15 C
Région Limousin
samedi 17 mai 2025

Voyage en train le long de la Vézère avec le Pays d’Art et d’histoire, sur les rails du patrimoine corrézien

Un air de départ en vacances flottait devant la gare d’Allassac où ne vingtaine de voyageurs ont embarqué pour une expérience originale : redécouvrir le patrimoine ferroviaire lors d’un aller-retour en train entre Allassac et Uzerche, guidés par Thomas, le médiateur passionné de l’association « Pays d’Art et d’Histoire Vézère Ardoise ».

Une ligne aux multiples prouesses techniques

Construite entre 1899 et 1913, cette ligne de seulement 20 kilomètres compte 18 ouvrages d’art — tunnels et ponts — pour franchir les gorges escarpées de la Vézère. « Pour permettre au train de négocier des virages moins serrés que les méandres de la rivière, il a fallu percer la roche et enjamber les vallées », explique Thomas.

Le guide détaille les étapes de la construction minutieuse des tunnels : du creusement initial à la maçonnerie finale. « Seul le tunnel du Saillant n’est pas maçonné à l’intérieur, car la roche en place — du gneiss — est tellement dure qu’elle garantit la solidité de l’ouvrage », précise-t-il.

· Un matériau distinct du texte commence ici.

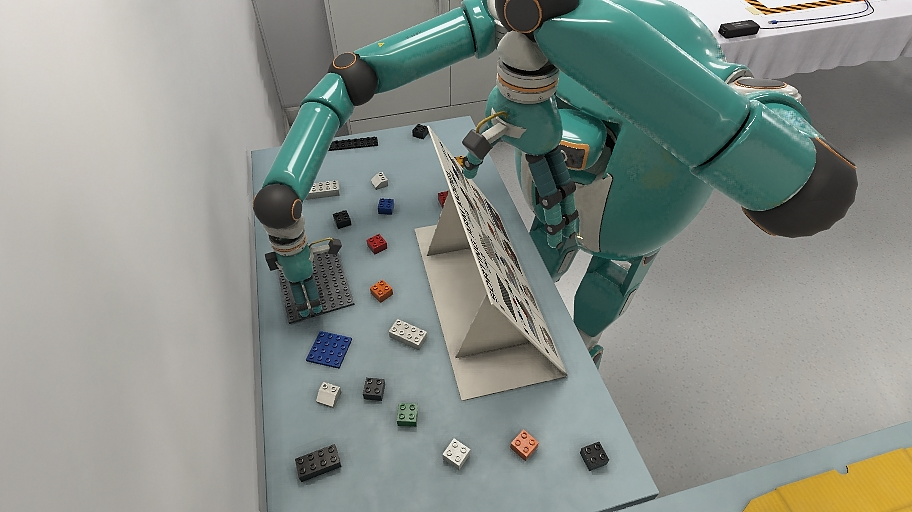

Cette même caractéristique a d’ailleurs justifié l’implantation du barrage hydroélectrique à proximité.

Des maquettes, des plans… dans sa valise, Thomas a 1000 merveilles pour raconter l’histoire du chemin de fer corrézien © Juliette Jouve Soler

Les nombreux ponts témoignent aussi de l’ingéniosité des constructeurs. Le pont de Pouch et celui de Freyssinet sont rigoureusement identiques : après avoir construit le premier, les ingénieurs ont démonté l’échafaudage en bois pour le réutiliser sur le second, économisant ainsi astucieusement des matériaux.

Les échafaudages du Pont de Pouch ont été réutilisés pour construire celui du Freyssinet © DR

Le 15 décembre 1908, un terrible accident endeuille la ligne. Un train de marchandises perd 38 wagons qui dévalent la pente en sens inverse et entrent en collision avec un train de voyageurs dans le tunnel de Pouch. Le choc est si violent que la locomotive s’est soulevée jusqu’à toucher le sommet du tunnel et a provoqué un brasier. Le bilan est lourd : 15 morts et une ligne coupée pendant plus de deux semaines.

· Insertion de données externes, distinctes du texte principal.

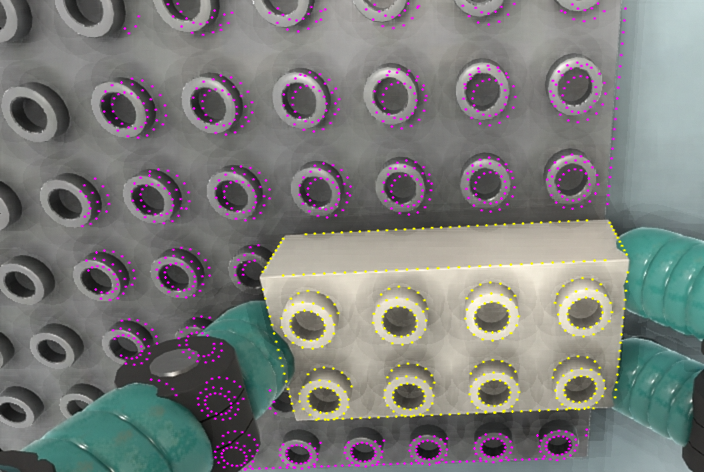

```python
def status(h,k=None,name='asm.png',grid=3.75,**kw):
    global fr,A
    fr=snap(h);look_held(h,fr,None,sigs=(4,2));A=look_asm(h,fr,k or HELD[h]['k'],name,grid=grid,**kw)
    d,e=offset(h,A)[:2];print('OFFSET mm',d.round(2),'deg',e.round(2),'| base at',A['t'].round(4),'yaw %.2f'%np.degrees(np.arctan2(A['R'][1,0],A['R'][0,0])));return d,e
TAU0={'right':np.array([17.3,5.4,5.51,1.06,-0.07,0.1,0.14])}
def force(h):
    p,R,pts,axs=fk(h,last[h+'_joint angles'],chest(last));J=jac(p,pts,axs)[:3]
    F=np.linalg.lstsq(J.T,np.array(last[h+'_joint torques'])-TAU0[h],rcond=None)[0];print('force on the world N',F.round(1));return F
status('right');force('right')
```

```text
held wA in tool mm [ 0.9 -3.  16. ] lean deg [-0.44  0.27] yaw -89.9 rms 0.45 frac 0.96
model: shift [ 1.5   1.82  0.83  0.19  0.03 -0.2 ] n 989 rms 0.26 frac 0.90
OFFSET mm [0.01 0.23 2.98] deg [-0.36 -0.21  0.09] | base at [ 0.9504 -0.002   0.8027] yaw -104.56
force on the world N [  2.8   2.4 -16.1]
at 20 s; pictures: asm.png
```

Une révolution économique et sociale

La construction de la ligne a transformé les communes traversées. À Vigeois, la population est ainsi passée de 2500 à 4000 habitants pendant la décennie des travaux. « Des maisons qui hébergeaient une famille en accueillaient quatre ou cinq, et on bâtissait des “cambuses” pour se loger ou faire du commerce », explique le guide.

L’arrivée du train a coïncidé avec la crise du phylloxéra qui a ravagé le vignoble corrézien à partir de 1876. La vigne couvrait alors 17 000 hectares, soit l’équivalent du vignoble alsacien actuel. Mais face à cette catastrophe, le train a permis une reconversion agricole majeure : les paysans ont diversifié leurs productions — arbres fruitiers, petit pois d’Objat, tabac, élevage — et le train leur a ouvert des marchés jusqu’à Paris et même jusqu’à Londres. Pour transformer ces productions, de nouveaux bâtiments ont surgi : des hangars à tabac, des conserveries, des scieries. Mais le chemin de fer apportait aussi, paradoxalement, sa propre concurrence : les automobiles et camions transportés par rail allaient finir par le supplanter.

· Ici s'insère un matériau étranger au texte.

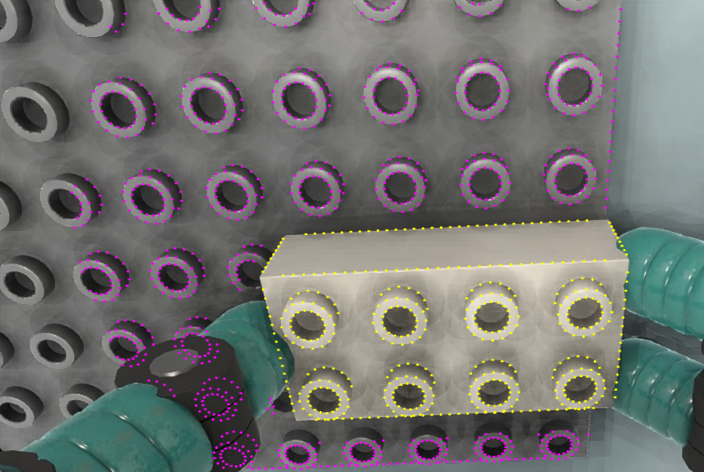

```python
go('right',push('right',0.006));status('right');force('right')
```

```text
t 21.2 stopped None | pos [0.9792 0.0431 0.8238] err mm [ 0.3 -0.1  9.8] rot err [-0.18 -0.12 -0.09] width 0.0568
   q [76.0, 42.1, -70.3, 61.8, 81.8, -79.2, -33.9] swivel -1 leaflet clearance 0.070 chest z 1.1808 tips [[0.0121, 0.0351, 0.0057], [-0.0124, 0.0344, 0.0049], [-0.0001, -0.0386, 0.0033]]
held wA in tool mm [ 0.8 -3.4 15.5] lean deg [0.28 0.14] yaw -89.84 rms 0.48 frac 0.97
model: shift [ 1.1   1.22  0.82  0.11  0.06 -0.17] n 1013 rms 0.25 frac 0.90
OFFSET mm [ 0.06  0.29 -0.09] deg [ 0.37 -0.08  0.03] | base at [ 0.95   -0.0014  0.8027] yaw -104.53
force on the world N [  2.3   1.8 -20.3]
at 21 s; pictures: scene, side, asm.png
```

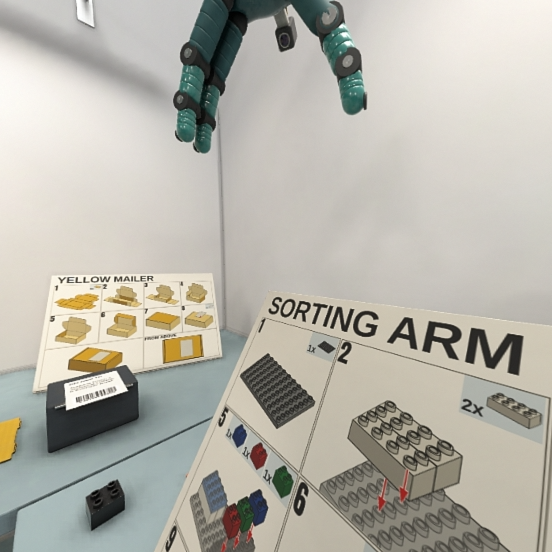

Le guide évoque l’émergence d’un tourisme ferroviaire, très tôt. Un voyageur participant à la visite témoigne : « Je me souviens d’une époque où le samedi et le dimanche, débarquaient de Brive des pêcheurs en gare d’Estivaux. Les familles pique-niquaient, pêchaient et reprenaient le train le soir pour rentrer à Brive ».

La Résistance sur les rails

Cette ligne a également joué un rôle pendant la Seconde Guerre mondiale. Le fait d’armes le plus remarquable fut le détournement d’un train allemand le 8 août 1944 : « Des résistants et des cheminots ont détourné un convoi chargé d’armes et de vivres de la gare de Brive jusqu’à Ussac, où tout a été déchargé avant l’arrivée des Allemands, sans qu’un seul coup de feu n’ait été tiré », raconte Thomas.

Un écrin de biodiversité, au cœur du patrimoine

Au-delà de son importance historique, ce parcours offre aussi un voyage au cœur d’un écosystème préservé. Les gorges de la Vézère, trop abruptes pour l’agriculture, abritent une faune remarquable : grand rhinolophe, loutre d’Europe et faucon pèlerin y trouvent refuge. Actuellement la visite du barrage du Saillant est d’ailleurs interdite, car des faucons sont en train d’y nicher et leurs œufs ne sont pas encore éclos.

Le grand rhinolophe fait partie des espèces rares et remarquables qui s’abritent dans les gorges de la Vézère © Carl – stock.adobe.com

Lors du voyage retour, on aperçoit furtivement le donjon du château de Comborn, berceau d’une des plus anciennes vicomtés du Bas-Limousin. Bénéficiaire du Loto du patrimoine en 2019, ce site témoigne de l’importance historique de la vallée.

À mesure que le train s’approche de l’arrivée, Thomas partage des anecdotes savoureuses, comme celle des « tacots », ces petites lignes secondaires si lentes « que le chauffeur avait le temps d’aller boire un verre au bistrot et de reprendre le convoi en marche ! » Il explique aussi pourquoi les trains roulent à gauche en France : « c’est en partie parce que les Anglais ont inventé le chemin de fer, mais aussi parce que le chauffeur de la locomotive était placé à gauche. Il devait pouvoir sortir la tête pour observer la voie sans être décapité par un train arrivant en sens inverse ! »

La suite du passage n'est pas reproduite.